Großes Risiko - meist verkannt: Berufsunfähigkeit

Fünf Einwände gegen eine BU-Versicherung und die dahinter stehenden falschen Annahmen

Themen:
Berufsunfähigkeit, Erwerbsminderung

Wir alle wissen doch von fast allem mindestens doch ein wenig, oder? Ganz gewiss! Die Frage ist aber, ob dieses, meist auch noch falsche Teilwissen als Grundlage schwerwiegender Entscheidungen taugt. In der öffentlichen Meinung gibt es viele Vorbehalte gegen eine private Berufsunfähigkeitsversicherung. Hier fünf Einwände und ihre falsche Grundlage

1. Ich werde eh nicht berufsunfähig!

Tolles Argument, meist gestützt von der inhaltlichen Begründung, man arbeite ja in einem Büro an einem Schreibtisch, was kann da schon passieren? Unabhängig davon, dass einseitige Bürotätigkeit zu heftigen körperlichen Folgen führen kann, muss festgestellt werden, dass mittlerweile 28% aller BU-Fälle durch psychische Erkrankungen bedingt sind, also nicht im Zusammenhang mit extremer körperlicher Tätigkeit stehen. Es kann also jeden treffen! Und wer im Büro arbeitet, ist nicht auf der sicheren Seite.

2. Der Staat zahlt ja auch!

Richtig!, aber wie viel? Die staatliche Erwerbsminderungsrente fordert erstens harte Voraussetzungen, damit überhaupt gezahlt wird - und dann reicht sie hinten und vorne nicht! Es hatte ja auch seinen Grund, warum die gesetzliche Berufsunfähigkeits-Versicherung durch die striktere und kargere Erwerbsminderungsrente abgelöst wurde - sie wurde einfach zu teuer. Was der Staat heute noch leistet, reicht oft zum "Verhungern"!

3. Wenn ich eine Versicherung habe, zahlt sie im Schadenfall dann doch nicht!

Um überhaupt einen Anspruch auf staatliche Leistungen zu bekommen, müssen bestimmte Bedingungen in Bezug auf die Zugehörigkeit zur Sozialversicherung erfüllt sein, sonst geht man ganz leer aus. Habe ich einen privaten BU-Vertrag unterschrieben, der nach ehrlicher Beantwortung der Gesundheitsfragen policiert werden kann, greift die Deckung des Risikos sofort!

4. Eine Berufsunfähigkeitsversichrung ist extrem teuer!

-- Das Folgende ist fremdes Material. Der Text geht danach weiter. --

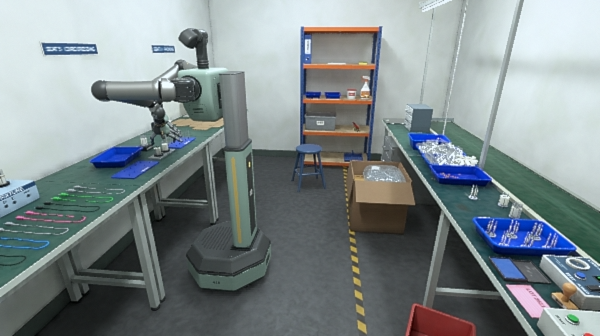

Na ja, das kann passieren, wenn man ganz besonders schlau ist, sich lange Zeit läßt mit einem Vertrag und meint, man spare in jüngeren Jahren erstmal viel Beitrag. Tatsächlich liegt die BU-Wahrscheinlichkeit im Laufe eines Berufslebens mittlerweile bei fast 30 %. Es handelt sich also um ein sehr hohes Risiko, dass der Versicherung im Leistungsfall auch eine Menge Geld kostet. Nehmen wir einen 45-Jährigen, der berufsunfähig wird und nun monatlich bis zum 65. Lebensjahr 1.500,- Rente erhält. Das wäre ein Betrag von 360.000,- Wer bei der Wahrscheinlichkeit von 30% ein so hohes Risiko absichern will und erst in der Altersphase damit beginnt, wo das eigentliche Risiko liegt, zahlt extreme Beiträge - nur zu verständlich! Wer aber in jungen Jahren, in der Ausbildung, während oder nach dem Studium damit beginnt, genießt nicht nur in jungen Jahren Versicherungsschutz, er hat auch eine durchgehend gleibleibende, geringe Beitragshöhe. 

5. Man zahlt und bekommt am Ende eh nichts raus!

Das könnte sein, aber wo ist das Problem? Ich fühle mich gern gut abgesichert, aber verzichte gerne darauf, dass der Versicherungsfall eintritt. Soll ich mir einen Brand oder einen Einbruch wünschen, damit die Versicherung sich "lohnt"? Toll, wenn ich im Schadenfall versichert bin, aber wie gut, wenn ich von Schaden und Krankheit verschont wurde. Manche Menschen haben schon eine krude Logik.